I angrily brushed tears away, closed my eyes, and brought back one of my favorite memories of all time—the four of us riding the strange carousel on our playground.
X had led each of us over and had us climb up on the animals that represented each of us. A swan for me, a red fox for Winter, a seahorse for Summer, and a bunny for Autumn. X had a goofy smile on her face—one of the few times we’d seen her smile.
I wondered if the Collector and the Mask were not home that day. It was the only thing I could conclude. She started the machine and laughed freely.
Winter leaned back, and her beautiful red hair fanned out behind her, and soon, all three of us were following suit. X clapped and danced happily around us.
The sound of laughter faded from my ears as I opened my eyes to my current reality.Oh, what I wouldn’t give for an Owen hug right now.
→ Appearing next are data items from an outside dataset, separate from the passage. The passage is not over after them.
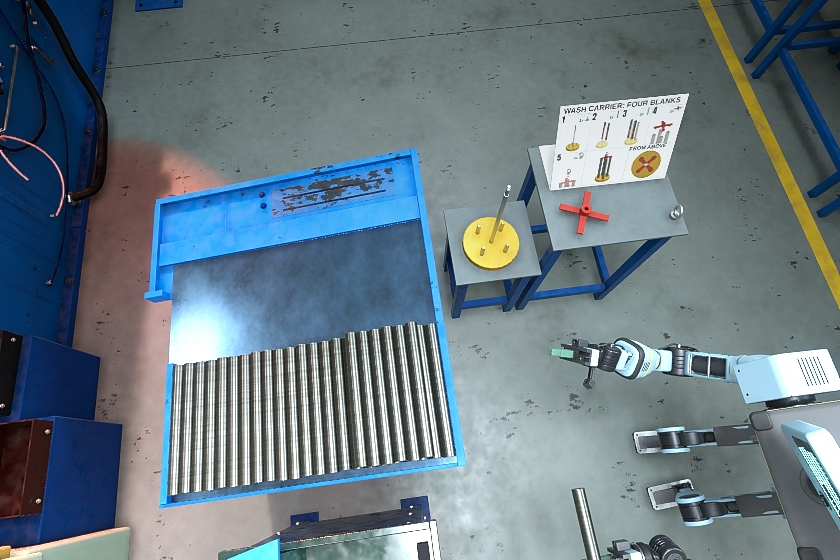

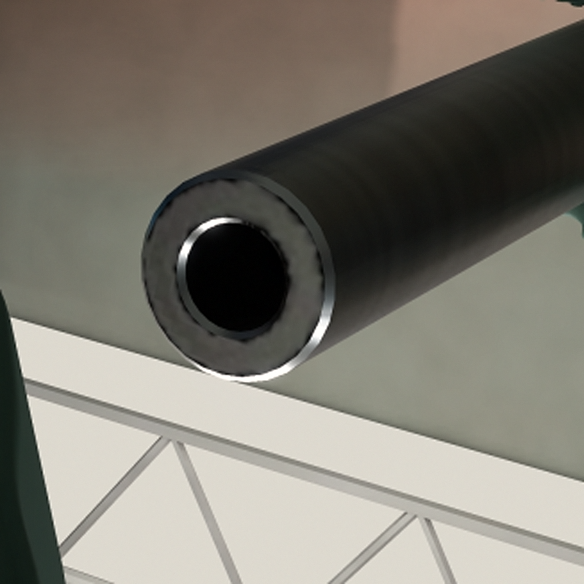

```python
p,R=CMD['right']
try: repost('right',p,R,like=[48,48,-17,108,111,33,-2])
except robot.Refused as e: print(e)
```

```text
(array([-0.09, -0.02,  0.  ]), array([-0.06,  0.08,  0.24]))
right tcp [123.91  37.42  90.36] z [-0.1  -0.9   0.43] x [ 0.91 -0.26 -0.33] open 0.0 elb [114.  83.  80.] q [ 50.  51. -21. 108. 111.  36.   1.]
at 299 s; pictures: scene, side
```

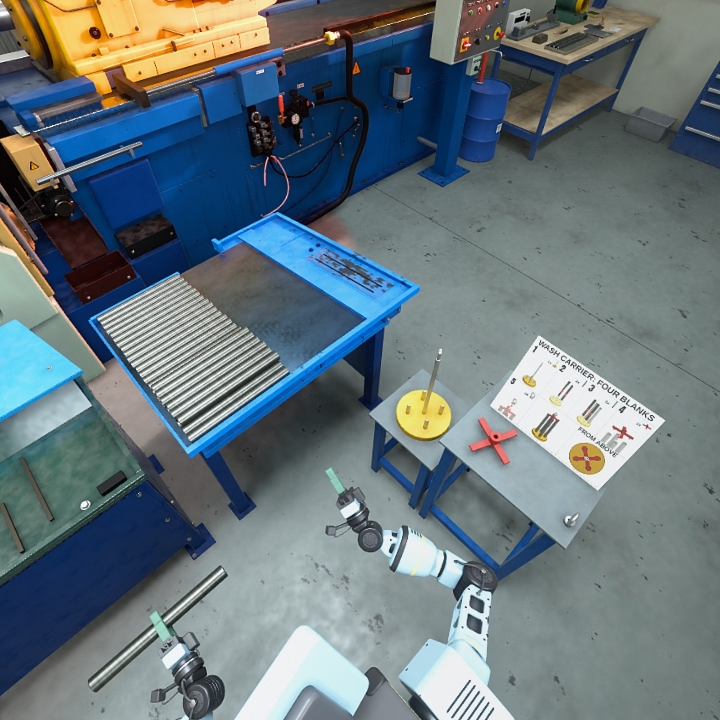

Cradling the envelope in my trembling hands, I brought it close to my chest again, wishing with everything that he was here with me instead. I set the envelope down and grabbed a tissue to blow my nose.
In the seconds it took, my eyes dropped to Winter bear. Maybe it was the drugs, or maybe it was my own inner turmoil, but I felt an overwhelming sense of acceptance coming from it, and a childlike voice seemingly whispered, “It’s okay. Whatever you choose is okay.”
With my own voice hushed and quivering, I whispered my unspoken fears into the stillness of the room, to the bears in front of me.
“I’m not ready.” The words slipped from my lips, heavy with remorse.
It was an apology whispered to the letter itself, an acknowledgment of my own vulnerability, and with them surrounding me, that was okay. I whispered the words I needed to hear from Winter aloud. “It’s okay. Whatever you choose is okay.”
My chest rose and fell with a heavy sigh before I carefully placed the envelope into my side dresser drawer. Maybe having it closer would make the journey to reading it easier.
For tonight, I looked at it as an act of self-compassion. The entire purpose behind the letter was because Owen understood, above all others, that readiness could not be rushed—that healing took its own time and looked different for everyone.
ALEKSANDR
Several Hours Later
I was going fucking crazy; she had turned her phone off. It went straight to voicemail, and I realized my behavior was straight-up stalkerish. I’d sent five messages, damn near begging her to at least text me and let me know she was okay. She hadn’t even read them.
This was my fault; I knew I pushed her. I had no idea what I said that triggered her, but her emotional declaration was enough of a warning that I’d crossed a line. I could tell Nik, but not Ivan.
Those emotional wounds, even after all these years, were nowhere near healed. I doubted they would ever be. Her words played over and over in my head, and the fear only increased the longer she ignored my messages.
That was how I found myself sitting back outside her house. The lights were off, and it was quiet. If she was inside asleep, I could check on her, then go home. But I had to know she was okay. Opening the car door and stepping out into the cool night air, I strode toward the door before I could change my mind.
I stepped up and picked the lock, letting myself in. I’d send Nik’s security team over tomorrow and set up an alarm system. She would allow us to install it, come hell or high water.